グリーゼ710 (Gliese 710) とは、へび座の尾部に存在する9.6等星で、太陽の0.4から0.6倍程度の質量を持つK型主系列星である。肉眼で観測することのできない暗い星だが、およそ140万年後に太陽系に1光年の距離にまで接近することで知られている。

概要

現在グリーゼ710は地球から63光年の距離にあるが、ヒッパルコス衛星などが観測した恒星の座標、固有運動視線速度に基づいた計算によると、グリーゼ710は136万年後に地球から1.1光年まで接近すると推定されている。最接近時には1等星となり、アンタレスと同程度の明るさになる。この星は距離が近い割には固有運動が著しく小さいが、これはグリーゼ710が太陽系に向けてほぼ一直線に移動していることを意味している。

現在から前後1000万年の期間では、グリーゼ710は、その接近距離と質量から太陽系へ大きな重力的影響を及ぼす恒星となる。特にオールトの雲をかきまぜて太陽系の内側に多くの彗星を向かわせることになり、彗星の衝突確率を上昇を招くことが予想されている。もっとも、García-Sánchezのモデルによる試算では、地球への小天体の衝突確率の上昇はほんの5%である[1]
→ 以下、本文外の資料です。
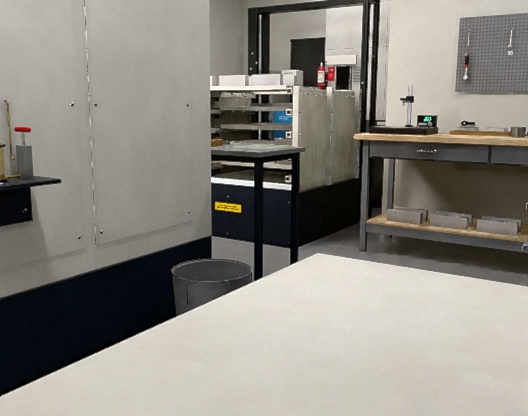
グリーゼ710の太陽系への最接近は現在から136万年後で、太陽から0.337±0.177パーセク(1.1光年)の距離を通過すると計算されている[1]。ただし、より近い距離まで接近する可能性も皆無ではなく、2010年のBobylevの研究では太陽から1000天文単位(0.016光年)以内を通過する可能性が1万分の1ほどあるとされている。仮にこの距離まで近づいた場合は、オールトの雲に加えエッジワースカイパーベルト天体にまで影響が及ぶと考えられている[2]

なお、現在から前後1000万年の間に太陽系に最も重力的な影響を与えたのは、730万年前に9.8光年まで接近したアルゴルである。